Lucy Selman, asisten profesor perawatan paliatif dan akhir kehidupan di University of Bristol di Inggris, dan pendiri Good Grief Festival online, menyebut teknik berduka sebagai “kemajuan yang menarik”. Namun dia berkata, “Sebelum diperkenalkan secara lebih luas, diperlukan lebih banyak penelitian tentang dimensi etisnya dan bagaimana dan kapan itu bisa bermanfaat, atau benar-benar berbahaya, dalam penyakit serius dan kematian.”

Sementara prospek hubungan yang berlanjut setelah kematian dapat meyakinkan beberapa orang, kata Salman, teknologi dapat berisiko menunda atau memperpanjang kesedihan bagi orang lain. Yang pasti, dia menegaskan, adalah bahwa pendekatan ini “tidak cocok untuk semua orang, karena kesedihan sama uniknya dengan hubungan kita satu sama lain.”

James Vlahos, yang mendirikan HereAfter AI pada 2019 setelah membuat bot berdasarkan ayahnya dari rekaman yang dibuat sebelum kematiannya, mengatakan dalam email bahwa perusahaan tidak membuat versi digital sesuai keinginan siapa pun: “Semua orang yang membuat kisah hidup memiliki untuk memberikan Avatar dengan HereAfter AI memiliki persetujuan aktif mereka. Mereka juga harus secara sukarela berpartisipasi dalam proses berbagi kenangan tentang kehidupan mereka yang memberikan informasi biografis ke avatar mereka.”

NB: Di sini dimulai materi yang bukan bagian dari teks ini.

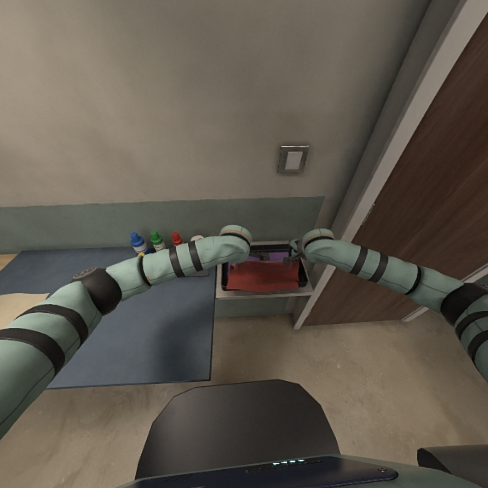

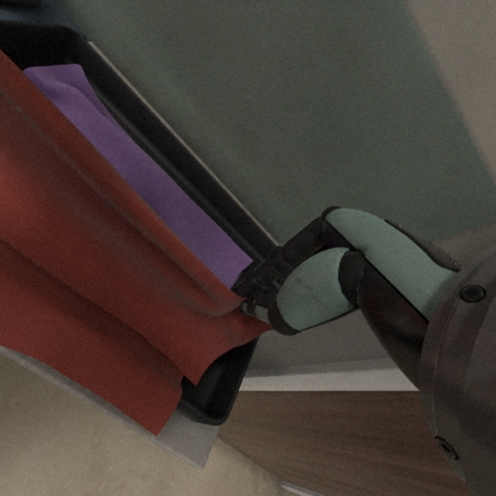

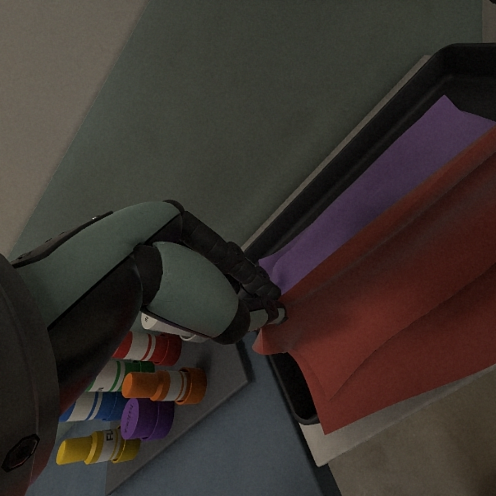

Dia menjelaskan bahwa orang tua dapat membuat avatar untuk anak-anak yang sakit parah, tetapi karena pengguna tidak ditanyai tentang keadaan mereka (wawancara pengumpulan data dengan peserta umumnya otomatis), dia mengatakan dia tidak tahu apakah ada yang cocok dengan profil ini.

READ  Klip audio: Konferensi Pers Mingguan (Georgia Tech)

Aku bertanya-tanya apa yang akan dibuat almarhum ayahku dari semua ini. Ketika dia masih hidup, dia menolak berbicara tentang masa kecil yang sulit di India, keengganan yang tampaknya menjadi bagian penting dari keberadaannya. Meminta avatarnya untuk membocorkan rahasia, bahkan jika dia telah setuju untuk memberikan informasi sebelumnya, akan terasa sedikit salah.

Chatbot yang dapat berbicara dengan meyakinkan dari luar kubur mungkin merupakan langkah alami — atau tidak wajar — selanjutnya bagi beberapa keluarga. Tapi, kata Salman, yang kehilangan ayahnya ketika dia berusia 15 tahun dan kemudian meninggal saat lahir, “[grief tech] Ini mengingatkan kita akan pentingnya memprioritaskan percakapan dan hubungan dengan orang-orang terkasih sebelum mereka meninggal.”

Tip ini — bahwa tidak ada waktu seperti saat ini untuk menghargainya dan mengobrol dengan orang terdekat dan tersayang — terasa seperti hadiah di musim liburan ini.